The results amounted to a repudiation, not only of Mrs. Clinton, but of
President Obama, whose legacy is suddenly imperiled. And it was a decisive
demonstration of power by a largely overlooked coalition of mostly blue-collar
white and working-class voters who felt that the promise of the United States
had slipped their grasp amid decades of globalization and multiculturalism.
In Mr. Trump, a thrice-married Manhattanite who lives in a marble-wrapped
three-story penthouse apartment on Fifth Avenue, they found an improbable
champion.
“The forgotten men and women of our country will be forgotten no longer,” Mr.
Trump told supporters around 3 a.m. on Wednesday at a rally in New York City,
just after Mrs. Clinton called to concede.
In a departure from a blistering campaign in which he repeatedly stoked
division, Mr. Trump sought to do something he had conspicuously avoided as a
candidate: Appeal for unity.
“Now it’s time for America to bind the wounds of division,” he said. “It is time
for us to come together as one united people. It’s time.”

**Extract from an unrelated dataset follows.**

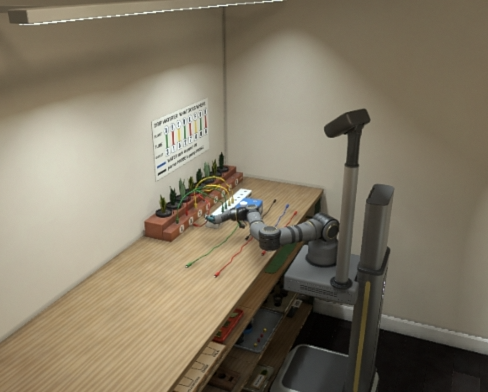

That, he added, “is so important to me.”
He offered unusually warm words for Mrs. Clinton, who he has suggested should be
in jail, saying she was owed “a major debt of gratitude for her service to our
country.”
Bolstered by Mr. Trump’s strong showing, Republicans retained control of the
Senate. Only one Republican-controlled seat, in Illinois, fell to Democrats
early in the evening. And Senator Richard Burr of North Carolina, a Republican,
easily won re-election in a race that had been among the country’s most
competitive. A handful of other Republican incumbents facing difficult races
were running better than expected.
Mr. Trump’s win — stretching across the battleground states of Florida, North
Carolina, Ohio and Pennsylvania — seemed likely to set off financial jitters and
immediate unease among international allies, many of which were startled when
Mr. Trump in his campaign cast doubt on the necessity of America’s military
commitments abroad and its allegiance to international economic partnerships.

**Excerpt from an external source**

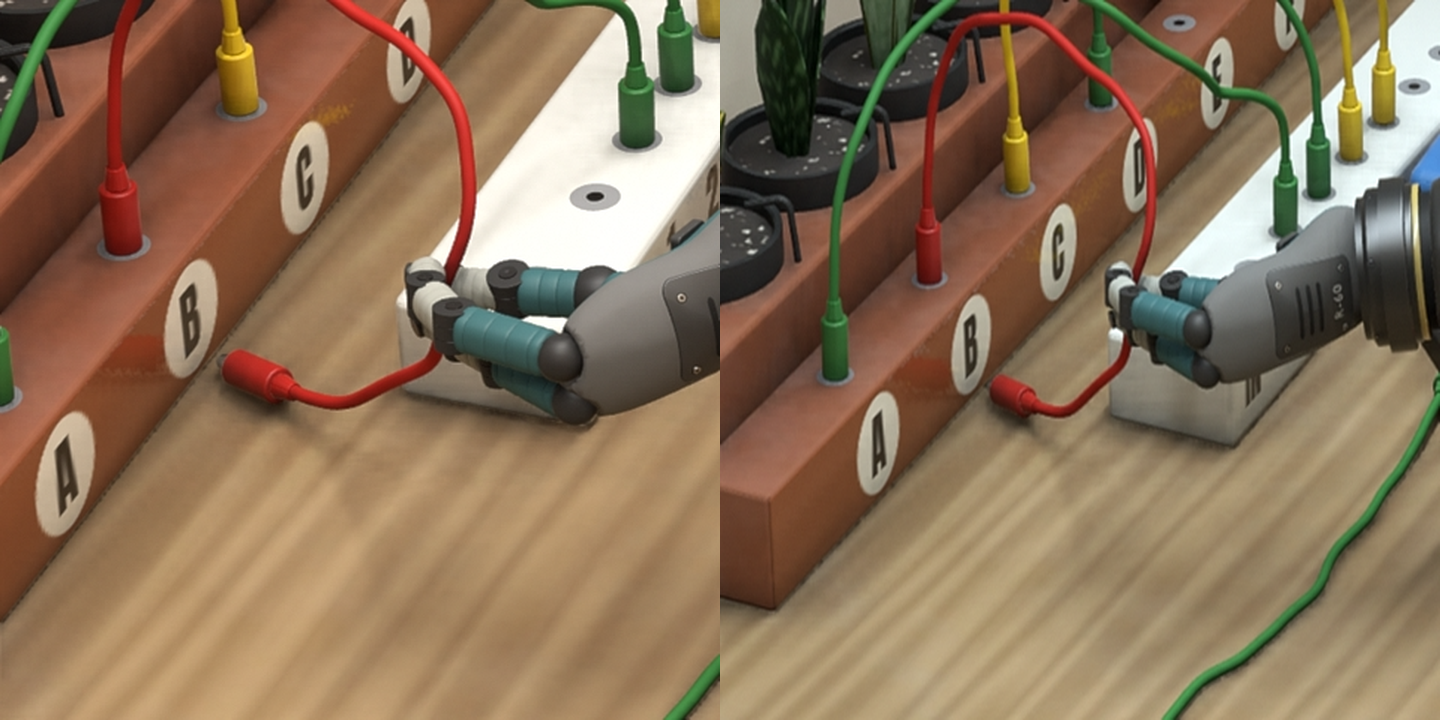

From the moment he entered the campaign, with a shocking set of claims that
Mexican immigrants were rapists and criminals, Mr. Trump was widely
underestimated as a candidate, first by his opponents for the Republican
nomination and later by Mrs. Clinton, his Democratic rival. His rise was largely
missed by polling organizations and data analysts. And an air of improbability
trailed his campaign, to the detriment of those who dismissed his angry message,
his improvisational style and his appeal to disillusioned voters.
He suggested remedies that raised questions of constitutionality, like a ban on
Muslims entering the United States.
He threatened opponents, promising lawsuits against news organizations that
covered him critically and women who accused him of sexual assault. At times, he
simply lied.
But Mr. Trump’s unfiltered rallies and unshakable self-regard attracted a
zealous following, fusing unsubtle identity politics with an economic populism
that often defied party doctrine.
His rallies — furious, entertaining, heavy on name-calling and nationalist
overtones — became the nexus of a political movement, with daily promises of
sweeping victory, in the election and otherwise, and an insistence that the
country’s political machinery was “rigged” against Mr. Trump and those who
admired him.
He seemed to embody the success and grandeur that so many of his followers felt
was missing from their own lives — and from the country itself. And he scoffed
at the poll-driven word-parsing ways of modern politics, calling them a waste of
time and money. Instead, he relied on his gut.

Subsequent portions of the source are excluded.